Again, it's a matter of taste, and whether the text is likely to change.   

-----Original Message-----
From: bmorris@ca.ibm.com [mailto:bmorris@ca.ibm.com]
Sent: Tuesday, June 20, 2000 4:02 PM
To: RPG400-L@midrange.com
Subject: Re: Text on report





>Date: Tue, 20 Jun 2000 11:44:41 -0700
>From: Jim Langston <jlangston@conexfreight.com>
>
>I have a report to generate that has quite a bit of text on it.
>A whole paragraph, basically.
>
>My question is, how do you feel would be the best way to get
>this long text data into my program to print on the page?
>There are a number of ways I could do it, including puting
>it in a file, then opening it and reading it a line at a
>time into a variable and printing it out.  Or I could do a
>Compile time array and stick it on the bottom of my program.
> ...

Jim, unless you're absolutely positive you'll never want to to
change the text, put it in a file, and just read it line by line.
If you use an array, you have to worry about the exact number
of lines (too many, and you get an error; too few, and you
have to make sure you don't print a blank line).

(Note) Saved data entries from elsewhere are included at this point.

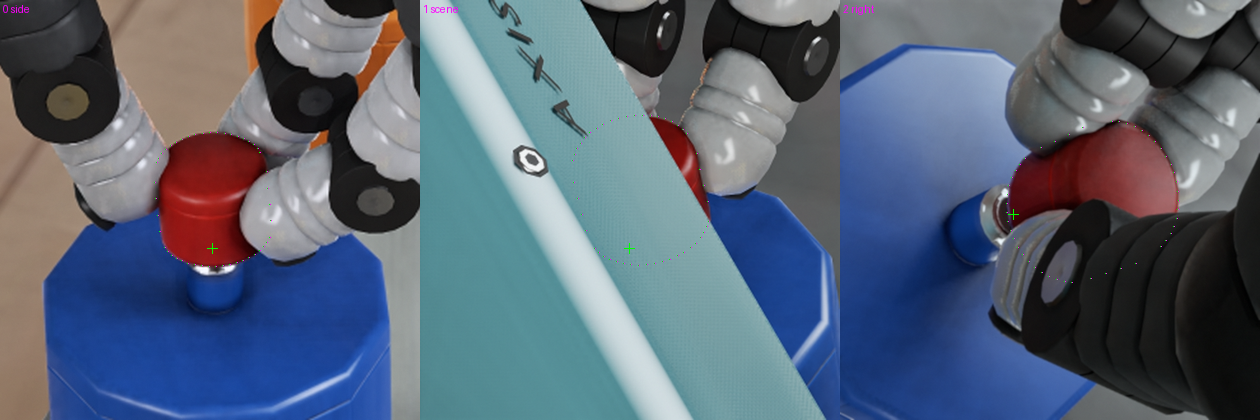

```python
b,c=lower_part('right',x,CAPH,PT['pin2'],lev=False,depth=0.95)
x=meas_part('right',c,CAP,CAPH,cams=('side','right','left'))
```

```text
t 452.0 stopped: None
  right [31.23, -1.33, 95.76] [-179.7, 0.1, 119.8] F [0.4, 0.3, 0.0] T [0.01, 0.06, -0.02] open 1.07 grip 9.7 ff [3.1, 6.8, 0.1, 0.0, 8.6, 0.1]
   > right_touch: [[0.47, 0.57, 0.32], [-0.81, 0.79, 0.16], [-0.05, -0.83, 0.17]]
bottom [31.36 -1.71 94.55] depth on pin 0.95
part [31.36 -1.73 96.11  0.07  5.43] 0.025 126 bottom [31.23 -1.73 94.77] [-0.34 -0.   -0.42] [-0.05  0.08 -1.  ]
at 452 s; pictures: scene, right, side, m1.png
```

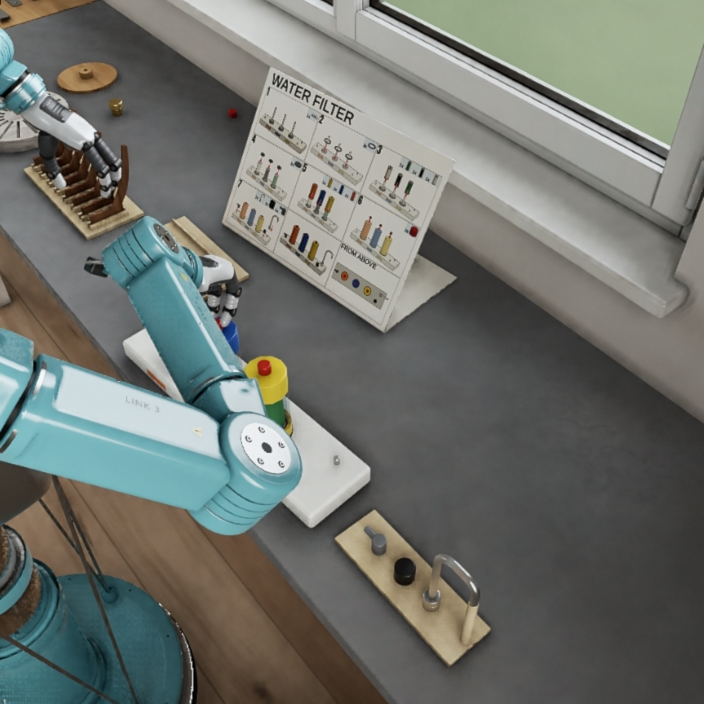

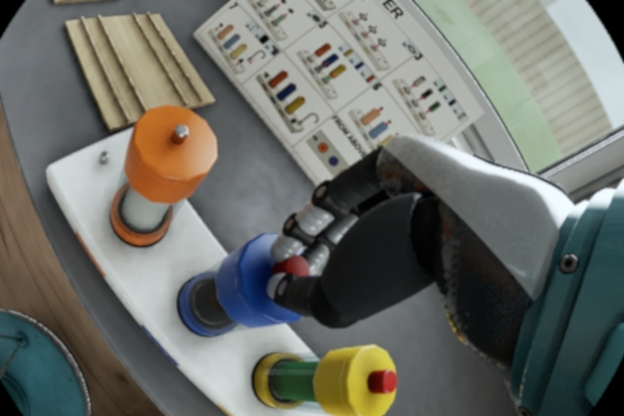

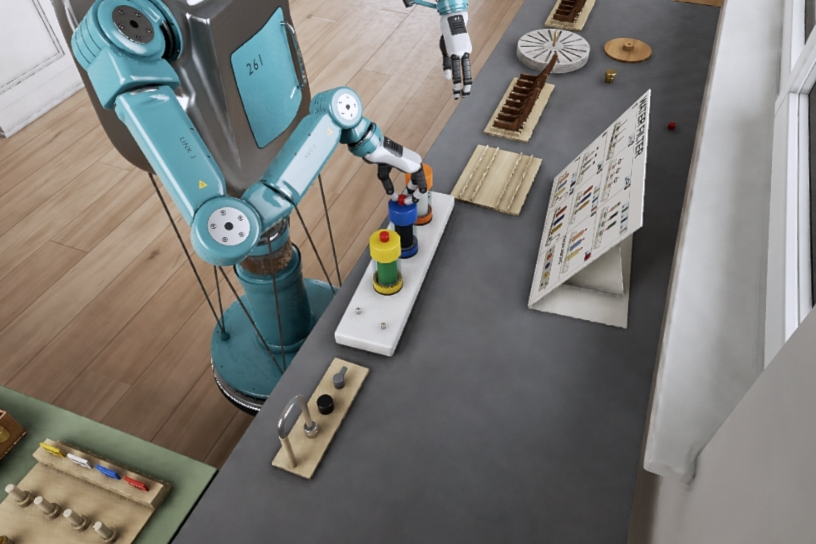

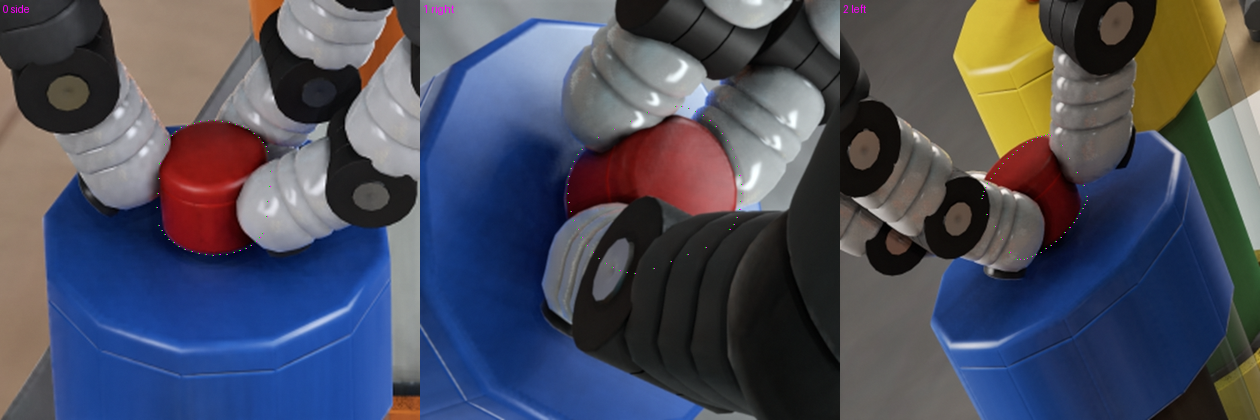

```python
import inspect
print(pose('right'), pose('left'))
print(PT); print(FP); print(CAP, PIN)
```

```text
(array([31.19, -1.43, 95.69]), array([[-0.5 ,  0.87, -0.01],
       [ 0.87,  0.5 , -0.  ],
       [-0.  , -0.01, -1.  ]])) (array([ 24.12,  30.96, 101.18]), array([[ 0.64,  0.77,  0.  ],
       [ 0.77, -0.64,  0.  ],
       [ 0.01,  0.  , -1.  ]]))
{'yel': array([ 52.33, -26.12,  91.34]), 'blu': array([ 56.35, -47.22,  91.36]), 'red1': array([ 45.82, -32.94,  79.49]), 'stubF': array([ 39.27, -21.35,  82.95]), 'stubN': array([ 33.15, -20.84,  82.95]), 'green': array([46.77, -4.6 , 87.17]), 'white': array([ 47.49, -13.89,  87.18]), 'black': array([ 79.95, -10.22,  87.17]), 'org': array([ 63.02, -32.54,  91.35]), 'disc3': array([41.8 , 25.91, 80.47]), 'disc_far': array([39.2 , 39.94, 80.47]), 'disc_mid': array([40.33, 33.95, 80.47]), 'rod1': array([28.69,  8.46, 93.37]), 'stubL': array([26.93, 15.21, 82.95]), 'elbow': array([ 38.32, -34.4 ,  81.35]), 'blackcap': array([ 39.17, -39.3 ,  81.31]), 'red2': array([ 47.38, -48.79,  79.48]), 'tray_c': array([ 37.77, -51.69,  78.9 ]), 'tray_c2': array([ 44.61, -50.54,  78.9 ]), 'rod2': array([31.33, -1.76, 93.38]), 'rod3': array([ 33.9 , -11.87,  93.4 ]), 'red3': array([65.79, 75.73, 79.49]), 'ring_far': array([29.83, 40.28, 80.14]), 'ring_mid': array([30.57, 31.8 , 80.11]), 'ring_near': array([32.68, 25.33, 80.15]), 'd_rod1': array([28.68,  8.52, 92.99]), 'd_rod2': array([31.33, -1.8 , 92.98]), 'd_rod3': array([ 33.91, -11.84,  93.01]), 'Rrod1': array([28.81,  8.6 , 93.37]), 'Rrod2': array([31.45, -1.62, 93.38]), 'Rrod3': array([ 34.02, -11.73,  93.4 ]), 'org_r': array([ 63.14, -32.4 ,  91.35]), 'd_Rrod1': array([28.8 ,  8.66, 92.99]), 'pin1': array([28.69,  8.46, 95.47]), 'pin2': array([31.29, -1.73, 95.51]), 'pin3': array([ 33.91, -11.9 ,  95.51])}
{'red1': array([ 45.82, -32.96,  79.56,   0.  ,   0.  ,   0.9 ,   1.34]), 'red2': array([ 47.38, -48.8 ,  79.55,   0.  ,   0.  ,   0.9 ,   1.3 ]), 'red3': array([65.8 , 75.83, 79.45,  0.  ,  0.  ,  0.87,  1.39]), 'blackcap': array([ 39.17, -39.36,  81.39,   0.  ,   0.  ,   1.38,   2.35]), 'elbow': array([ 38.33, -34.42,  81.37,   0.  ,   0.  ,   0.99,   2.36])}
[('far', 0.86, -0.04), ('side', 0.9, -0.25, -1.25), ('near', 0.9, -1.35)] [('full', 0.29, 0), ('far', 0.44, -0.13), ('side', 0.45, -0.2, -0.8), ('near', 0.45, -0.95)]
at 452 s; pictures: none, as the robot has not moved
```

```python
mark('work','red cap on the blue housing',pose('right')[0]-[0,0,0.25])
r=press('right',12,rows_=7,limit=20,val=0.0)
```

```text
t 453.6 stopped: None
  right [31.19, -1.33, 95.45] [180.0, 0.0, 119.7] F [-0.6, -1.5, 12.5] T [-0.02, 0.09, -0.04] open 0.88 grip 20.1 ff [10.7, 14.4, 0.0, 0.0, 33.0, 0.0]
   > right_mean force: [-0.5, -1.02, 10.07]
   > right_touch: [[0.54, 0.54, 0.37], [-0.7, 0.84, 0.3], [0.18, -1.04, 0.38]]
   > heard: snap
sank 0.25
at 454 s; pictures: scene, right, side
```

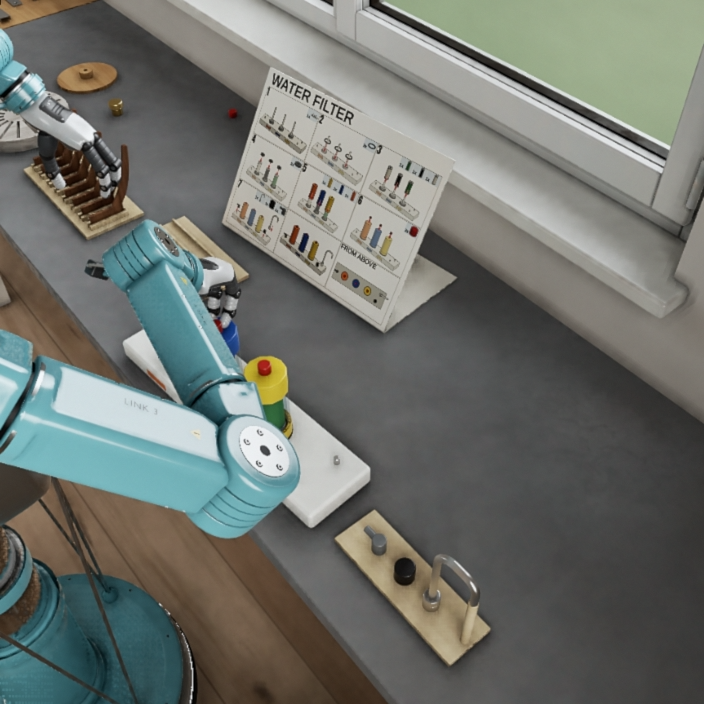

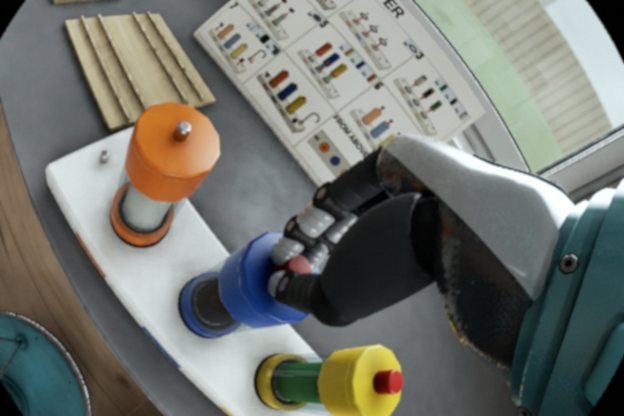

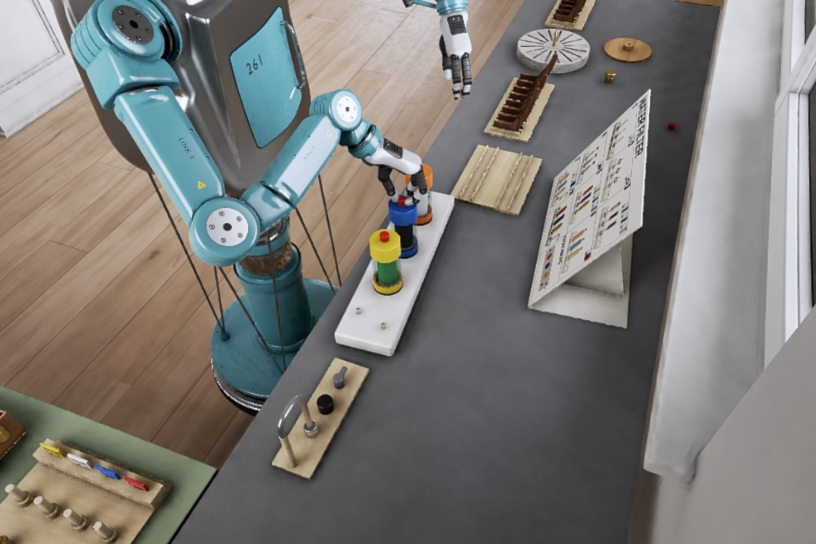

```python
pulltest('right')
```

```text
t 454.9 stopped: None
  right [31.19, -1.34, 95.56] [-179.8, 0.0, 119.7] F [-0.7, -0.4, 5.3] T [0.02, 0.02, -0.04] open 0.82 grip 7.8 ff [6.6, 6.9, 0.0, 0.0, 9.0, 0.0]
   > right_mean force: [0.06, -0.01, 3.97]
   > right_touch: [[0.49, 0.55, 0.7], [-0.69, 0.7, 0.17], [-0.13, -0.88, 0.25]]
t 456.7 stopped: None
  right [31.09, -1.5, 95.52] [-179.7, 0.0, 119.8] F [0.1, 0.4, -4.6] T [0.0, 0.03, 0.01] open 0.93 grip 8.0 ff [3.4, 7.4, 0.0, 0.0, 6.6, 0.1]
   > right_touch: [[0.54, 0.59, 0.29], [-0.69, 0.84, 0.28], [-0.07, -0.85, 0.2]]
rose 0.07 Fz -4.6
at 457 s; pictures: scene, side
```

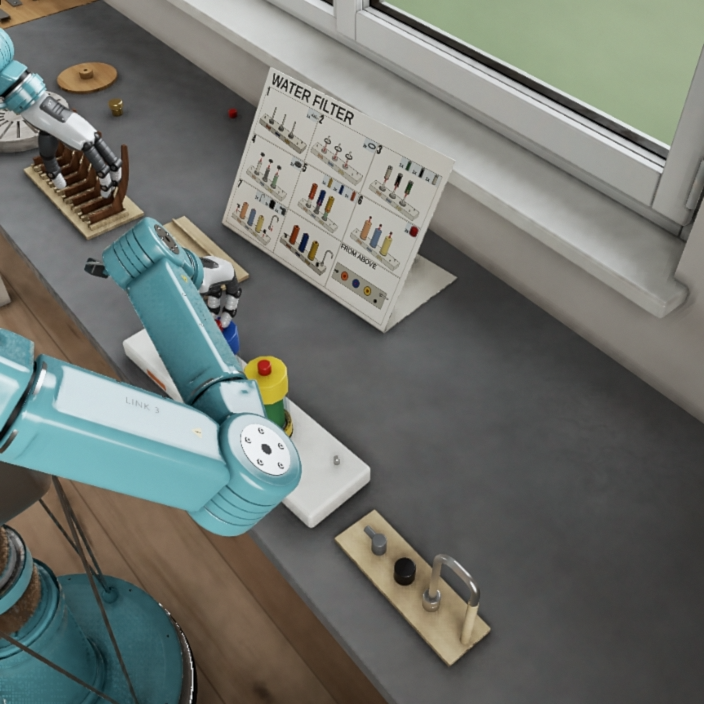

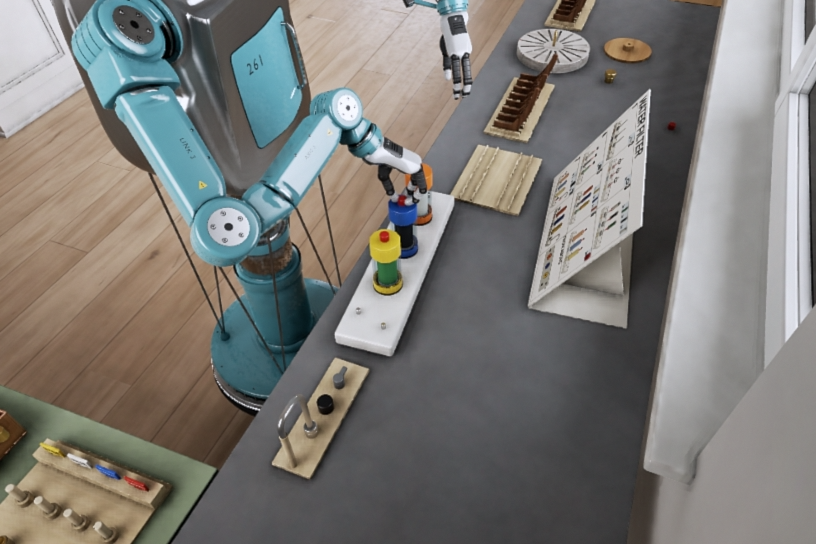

I'm not sure what the folks suggesting named constants or EVAL
had in mind, but it seems to me that if you code the text as
a single long string, you would have to write extra code to
re-separate it into lines.

>There is another type of array, I think, where I could
>create the file and then load the array with the
>information at run time from the file, though
>I've never done that before.
> ...

What you're referring to here is called a pre-run array.  These
are ok for reading things like messages or month-names where the
number of elements is well-defined, but for text that has a
varying number of lines, they're awkward.